Wow... Thank you very much!!! Worked fine!!! I will explore another solution that will be more efficient (since my database is pretty huge), as you and others suggested. Again, thank you very much!!!
1

In addition to being incorrect, your current code is inefficient since it involves scanning over the code string multiple times instead of just once.

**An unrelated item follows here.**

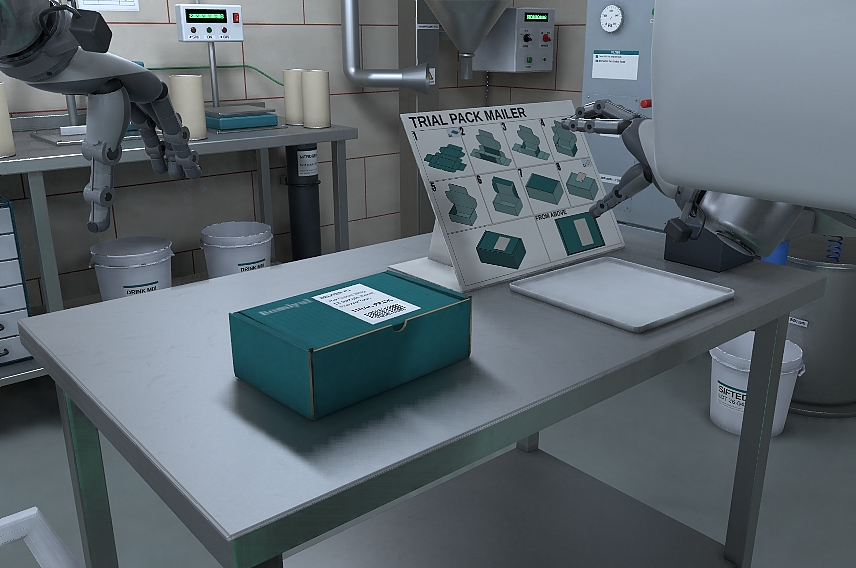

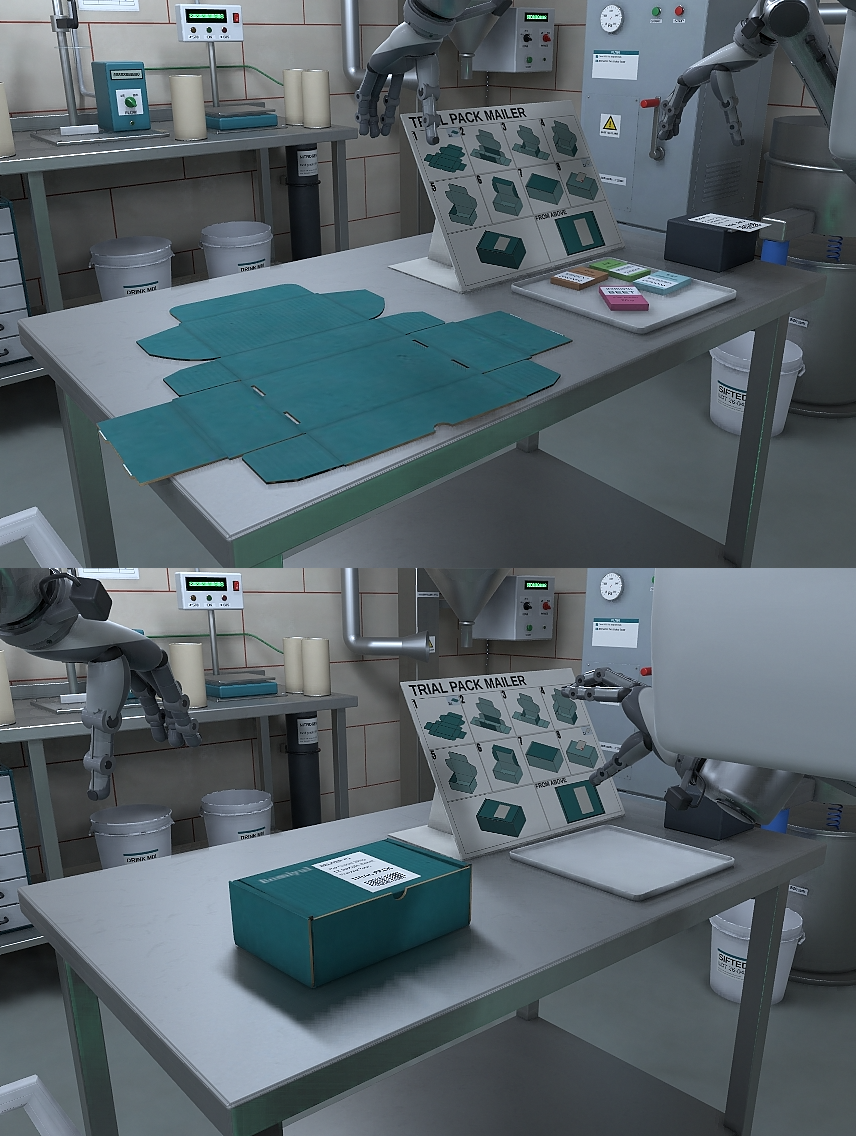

Simply scan over the string once, gathering the substitutions into an array which is joined at the end:

Function GENERATECODE(Code As String) As String
    Dim codes As Variant
    Dim i As Long, n As Long
    Dim c As String
    n = Len(Code)
    ReDim codes(1 To n)
    For i = 1 To n
        c = Mid(Code, i, 1)
        Select Case c
            Case "0" To "9":
                codes(i) = "1" & c
            Case "a" To "z":
                codes(i) = Asc(c) - 77
            Case "A" To "Z":
                codes(i) = Asc(c) - 19
            Case Else:
                codes(i) = "??"
        End Select
    Next i
    GENERATECODE = Join(codes, "")
End Function

Example:

?generatecode("010a4")
1011102014

The point of the two offsets is that you want "a" to map to 20 and "A" to map to 46. Note Asc("a") - 77 = 97 - 77 and Asc("A") - 19 = 65-19 = 46.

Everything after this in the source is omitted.